The Internet Explorer update blocks vulnerabilities in controls that have been developed using versions of the ATL. MS09-034 is rated critical and affects all versions of IE. The update also repairs three memory corruption vulnerabilities that leave IE vulnerable to any malicious ActiveX in the wild. The flaws could be exploited by an attacker to take complete control of an affected system, Microsoft said.
"Customers who are currently up to date on their security updates are protected from known attacks related to this out-of-band release," Mike Reavey, director of the Microsoft Security Response Center said in a statement.
The holes in Visual Studio could be potentially serious since the tool is used by developers and independent software vendors to build components used in Windows.

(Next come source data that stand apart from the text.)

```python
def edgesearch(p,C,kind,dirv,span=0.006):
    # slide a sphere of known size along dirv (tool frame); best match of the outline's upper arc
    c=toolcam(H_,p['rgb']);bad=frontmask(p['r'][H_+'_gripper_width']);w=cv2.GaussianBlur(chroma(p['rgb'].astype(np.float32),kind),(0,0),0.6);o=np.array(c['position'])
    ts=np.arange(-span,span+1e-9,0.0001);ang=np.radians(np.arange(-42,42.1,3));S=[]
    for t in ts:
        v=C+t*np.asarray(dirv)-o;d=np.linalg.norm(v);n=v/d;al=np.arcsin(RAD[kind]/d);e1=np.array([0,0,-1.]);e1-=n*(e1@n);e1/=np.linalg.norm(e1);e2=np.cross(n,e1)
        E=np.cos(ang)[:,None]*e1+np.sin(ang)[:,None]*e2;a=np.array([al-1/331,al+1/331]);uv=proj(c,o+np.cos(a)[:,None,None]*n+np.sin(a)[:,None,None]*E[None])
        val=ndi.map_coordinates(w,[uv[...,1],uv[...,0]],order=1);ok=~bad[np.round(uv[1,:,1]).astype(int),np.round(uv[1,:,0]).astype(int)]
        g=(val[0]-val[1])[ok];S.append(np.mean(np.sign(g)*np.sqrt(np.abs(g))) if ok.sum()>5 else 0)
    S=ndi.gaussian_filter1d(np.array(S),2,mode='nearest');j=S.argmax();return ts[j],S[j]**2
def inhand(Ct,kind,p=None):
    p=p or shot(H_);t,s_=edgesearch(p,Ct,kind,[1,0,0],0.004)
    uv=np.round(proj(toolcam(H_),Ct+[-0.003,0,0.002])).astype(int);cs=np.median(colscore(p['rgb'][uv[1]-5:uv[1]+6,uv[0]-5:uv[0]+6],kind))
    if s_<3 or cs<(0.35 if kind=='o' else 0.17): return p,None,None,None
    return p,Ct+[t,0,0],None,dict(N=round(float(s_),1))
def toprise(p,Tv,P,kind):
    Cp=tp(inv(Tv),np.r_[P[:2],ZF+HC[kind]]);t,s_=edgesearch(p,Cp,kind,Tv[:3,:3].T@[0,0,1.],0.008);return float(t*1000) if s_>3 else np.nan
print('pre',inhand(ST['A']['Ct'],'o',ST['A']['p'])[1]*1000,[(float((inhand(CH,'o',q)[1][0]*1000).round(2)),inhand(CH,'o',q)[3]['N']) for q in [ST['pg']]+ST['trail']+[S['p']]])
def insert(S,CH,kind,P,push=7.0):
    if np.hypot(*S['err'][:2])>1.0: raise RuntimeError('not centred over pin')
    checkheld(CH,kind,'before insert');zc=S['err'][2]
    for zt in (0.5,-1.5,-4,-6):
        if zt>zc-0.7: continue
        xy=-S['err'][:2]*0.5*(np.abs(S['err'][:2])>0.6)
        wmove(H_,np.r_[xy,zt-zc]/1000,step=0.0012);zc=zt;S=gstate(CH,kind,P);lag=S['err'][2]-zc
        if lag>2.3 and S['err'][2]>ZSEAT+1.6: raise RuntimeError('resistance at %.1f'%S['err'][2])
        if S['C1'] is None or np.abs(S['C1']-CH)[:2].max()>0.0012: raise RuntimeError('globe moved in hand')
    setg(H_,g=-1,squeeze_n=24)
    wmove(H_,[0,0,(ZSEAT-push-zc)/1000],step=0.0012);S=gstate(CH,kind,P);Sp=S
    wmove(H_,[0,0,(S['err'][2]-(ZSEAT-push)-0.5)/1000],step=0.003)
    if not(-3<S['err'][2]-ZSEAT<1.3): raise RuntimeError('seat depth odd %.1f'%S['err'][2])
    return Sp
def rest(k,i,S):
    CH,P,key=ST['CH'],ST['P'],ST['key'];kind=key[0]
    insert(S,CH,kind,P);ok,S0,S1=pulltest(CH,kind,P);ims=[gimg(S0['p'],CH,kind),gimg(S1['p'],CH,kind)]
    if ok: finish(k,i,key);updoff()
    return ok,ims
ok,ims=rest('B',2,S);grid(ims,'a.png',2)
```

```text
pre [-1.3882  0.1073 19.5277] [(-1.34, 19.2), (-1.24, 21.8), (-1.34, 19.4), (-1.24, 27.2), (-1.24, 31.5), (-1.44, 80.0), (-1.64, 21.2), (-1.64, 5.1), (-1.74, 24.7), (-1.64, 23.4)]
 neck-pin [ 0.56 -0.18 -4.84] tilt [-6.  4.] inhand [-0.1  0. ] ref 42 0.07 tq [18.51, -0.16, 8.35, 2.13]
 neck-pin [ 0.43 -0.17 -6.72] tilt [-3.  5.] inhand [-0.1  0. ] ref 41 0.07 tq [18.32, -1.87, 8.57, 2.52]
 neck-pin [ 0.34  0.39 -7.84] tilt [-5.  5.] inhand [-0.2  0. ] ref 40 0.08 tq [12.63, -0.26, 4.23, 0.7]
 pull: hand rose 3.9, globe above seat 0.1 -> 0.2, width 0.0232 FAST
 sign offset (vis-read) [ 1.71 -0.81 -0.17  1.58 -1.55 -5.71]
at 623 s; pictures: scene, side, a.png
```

MS09-035 addresses three flaws in the Active Template Library of Visual Studio that would enable developers to build vulnerable applications.
"To ensure customers are protected as quickly as possible, Microsoft is working to identify all vulnerable Microsoft-authored controls and components and will provide additional updates," Reavey said.
The ATL contains an uninitialized object vulnerability, a COM initialization vulnerability and a Null String vulnerability. The flaws can be exploited in drive-by attacks. An attacker can exploit the flaws in applications built using Visual Studio by setting up a malicious Web page.
"Patching urgently against this is recommended," said John Harrison, group product manager of Symantec Security Response. "One of aspects is you just don't know how pervasive a library may be and we've found previously that issues can show up in a variety of different software packages."
Technically some of the programs built inside of Visual Studio could be potentially vulnerable as well, said Jason Miller, the security data team manager at patch management vendor Shavlik Technologies LLC. Patching could be an issue for firms that have been building applications using Visual Studio, Miller said.
"It could be considered critical for companies out there using Visual Studio," Miller said. "If you are talking about a roll-out, this could take some time. They would have to repackage some of their DLLs if they determine they would be vulnerable by having their DLLs built by this product."